Trends in New Labour's health record are emerging now it has been in office for 11 months.

After 18 years under the Conservatives, Labour's promises included an open and honest style, the end of the 'internal market', the abolition of GP fundholding and reductions in waiting lists.

The open and honest style was trumpeted throughout the run-up to the election as a key issue for Labour. Despite this, the election campaign was the most slick and centrally controlled ever. Signs suggest that the much lauded open style is not so certain.

Take the role of the regional office. How many of us remember the famous 'light touch' promised by the slimmed-down regions?

Under The New NHS white paper, regional offices are in danger of becoming little more than the Department of Health's thought police. They are now staffed by civil servants, whose primary task is to cover ministers' backs.

These civil servants will be the key people who have to deliver the centre's policy agenda.

Already the regional offices are making it plain they will call crucial shots. Witness the recent edict from many regions that they will insist on a seat as external assessors in all trust chief executive appointments.

Yet these same civil servants want to have their cake and eat it when it comes to accountability.

For a clear example, read the transcripts of evidence given to the Fallon inquiry into Ashworth Hospital by NHS chief executive Alan Langlands and North West regional director Robert Tinston. Here you will find almost Orwellian double-speak, lacking any clarity about who is accountable for what.

It sometimes seems that those at the top will accept responsibility when all is well. When things go wrong they appear to have the option of hiding in constitutional niceties. Former health secretary Virginia Bottomley once confessed she had made an error in abolishing the regional health authorities. I have a feeling that may prove to be the understatement of the decade.

I recently wrote an article in a national newspaper analysing the decisions on reconfiguring London hospitals. Some of my remarks were blunt and not at all kind to the current government.

A number of chief executives phoned to thank me for my frankness, and agreed with my views.

I asked them why they did not speak out in a similar manner. Their answers were consistent: they were afraid.

Two told me that life under 'this lot' was actually worse than life under the 'last lot', and that the NHS Executive made it plain that chief executives were expected to toe the line. If this is an open style, I am the pope.

Before The New NHS white paper we were assured that the internal market and GP fundholding would go. We now know that the essential cornerstone of the Tory reforms - the commissioner-provider split - is intact, albeit in a different framework.

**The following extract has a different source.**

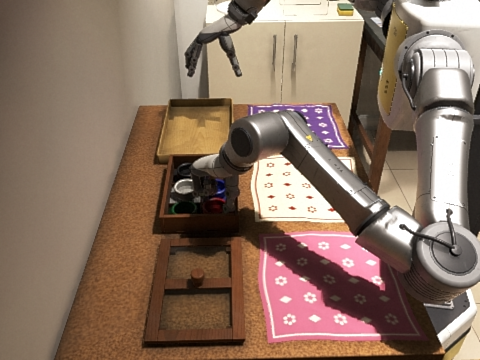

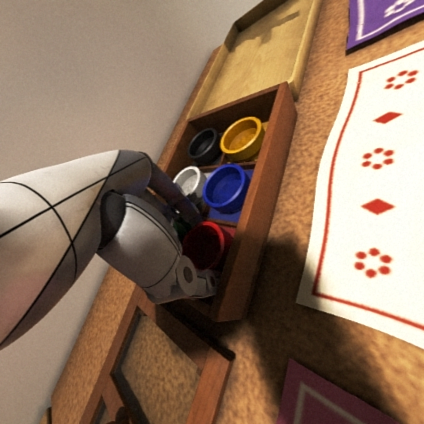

The new government could not be seen to have an early bust-up with BMA House, so a way had to be found to keep the GPs on board. The solution was primary care commissioning groups, in which current GP fundholders could end up with a lot more power.

The government is extremely smart to include these ideas in its armoury; I just wish that it was more honest with the public and those who have to manage the NHS.

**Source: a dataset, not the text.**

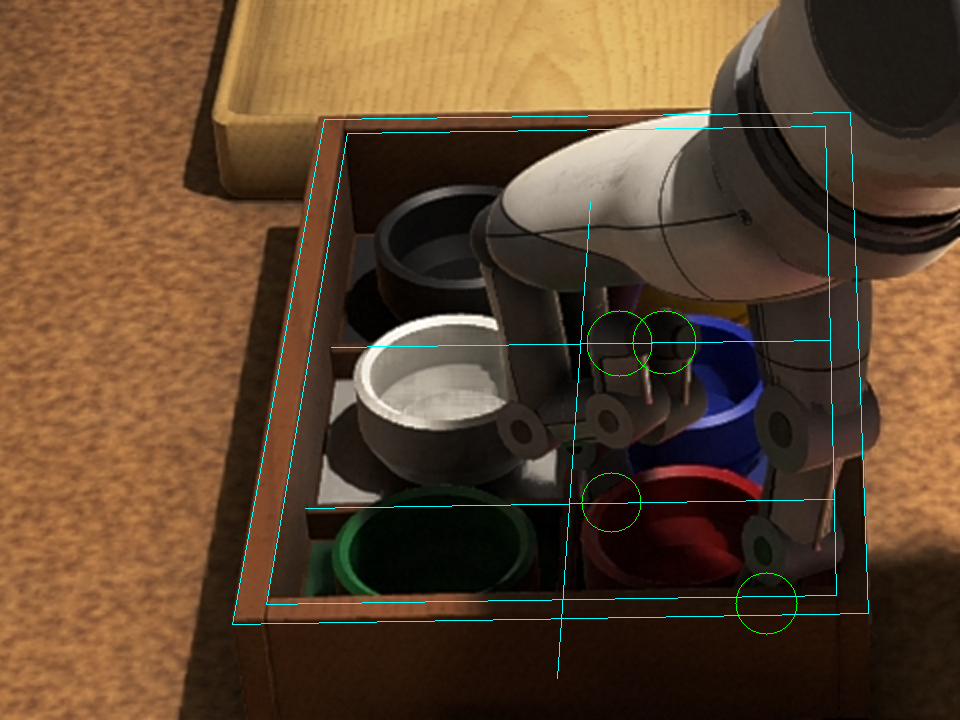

We expected Labour to continue with the mantra started - to his shame - by the then health secretary under the Conservatives, Stephen Dorrell, of 'white coats good, grey suits bad'.

Hansard and election briefings are littered with promises to cut the NHS's transaction costs.

Most NHS managers would not disagree, and might have some good ideas to save money. But nobody in the new administration has asked them. Government by soundbite and the idea of pleasing the lowest common denominator seem to be the order of the day.

Look at the totem poles ministers have decided to dance around: waiting lists are a classic example.

To read the press, you could be forgiven for thinking they are the crucial measure of success, yet acute hospitals face far bigger challenges.

In mental health, the unseemly ministerial urge to jump on the bandwagon of public safety has led a Labour secretary of state to declare to the Tory Daily Telegraph that 'care in the community for the mentally ill has failed'.

We are in real danger of policy being formulated around the latest idea to emerge from a focus group, the needs of Mandelson Towers and what politicians think will curry favour with the tabloids. So far, this is a disappointment. Those of us who woke on 2 May last year, having voted Labour, saw a government with a huge majority, and hoped it would lead to brave policies which would challenge the status quo.

Managers were as worn down as the rest of the NHS's staff by the previous administration's dishonesty. They were - and still are - prepared to serve the new government with energy and commitment if the policies are right.

The jury is out. Prime minister Tony Blair has talked about the need for humility in government. If ministers and their officials interpret his views to mean the creation of an illusion of humility, they will risk squandering the trust and commitment of those who manage the NHS.

Weasel words from spin doctors and officials in the DoH and the NHS Executive will prove no substitute for honesty and integrity in the leadership of the NHS.